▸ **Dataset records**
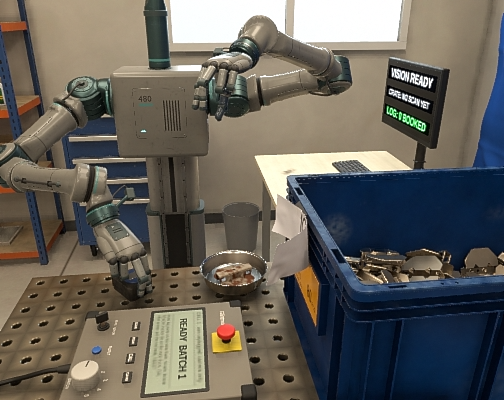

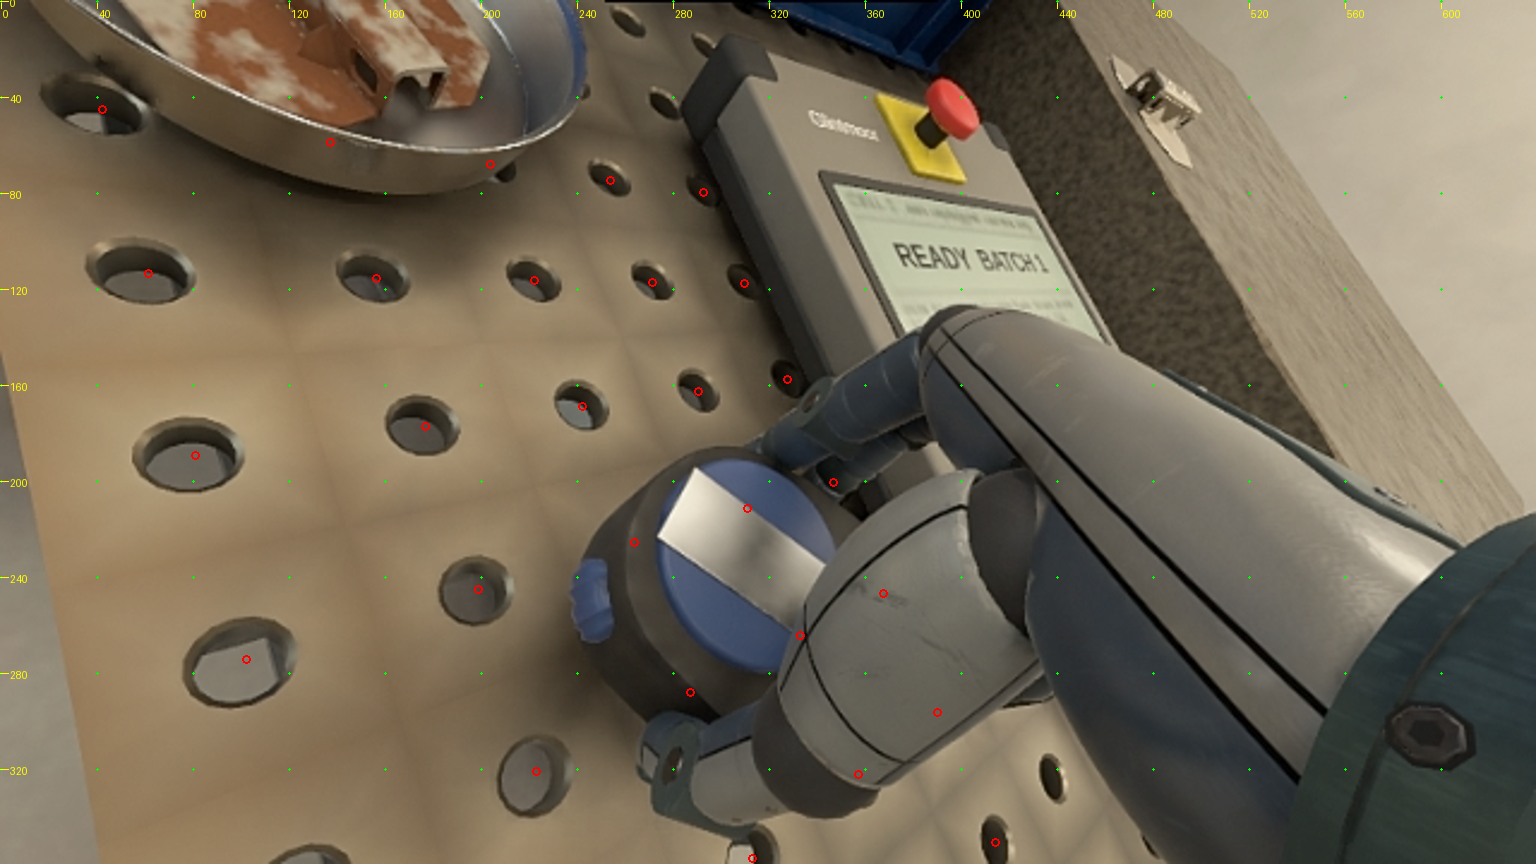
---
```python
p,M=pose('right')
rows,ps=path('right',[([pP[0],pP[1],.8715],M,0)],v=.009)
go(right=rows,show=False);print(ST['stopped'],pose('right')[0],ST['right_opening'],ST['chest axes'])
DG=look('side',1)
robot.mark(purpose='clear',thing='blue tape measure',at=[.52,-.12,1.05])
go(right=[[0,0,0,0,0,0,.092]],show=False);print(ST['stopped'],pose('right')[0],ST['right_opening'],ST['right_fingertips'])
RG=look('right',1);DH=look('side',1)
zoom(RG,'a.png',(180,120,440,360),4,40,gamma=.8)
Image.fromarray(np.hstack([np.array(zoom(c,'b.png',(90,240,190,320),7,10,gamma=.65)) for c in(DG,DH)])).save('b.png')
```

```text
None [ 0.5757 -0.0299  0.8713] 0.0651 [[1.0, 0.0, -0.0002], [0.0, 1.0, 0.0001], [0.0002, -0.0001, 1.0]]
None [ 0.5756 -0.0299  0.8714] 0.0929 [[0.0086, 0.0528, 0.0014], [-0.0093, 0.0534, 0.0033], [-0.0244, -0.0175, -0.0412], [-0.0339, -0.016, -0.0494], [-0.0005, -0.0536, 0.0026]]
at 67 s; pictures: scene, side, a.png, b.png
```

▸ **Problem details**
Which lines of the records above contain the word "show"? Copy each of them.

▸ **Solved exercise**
go(right=rows,show=False);print(ST['stopped'],pose('right')[0],ST['right_opening'],ST['chest axes'])
go(right=[[0,0,0,0,0,0,.092]],show=False);print(ST['stopped'],pose('right')[0],ST['right_opening'],ST['right_fingertips'])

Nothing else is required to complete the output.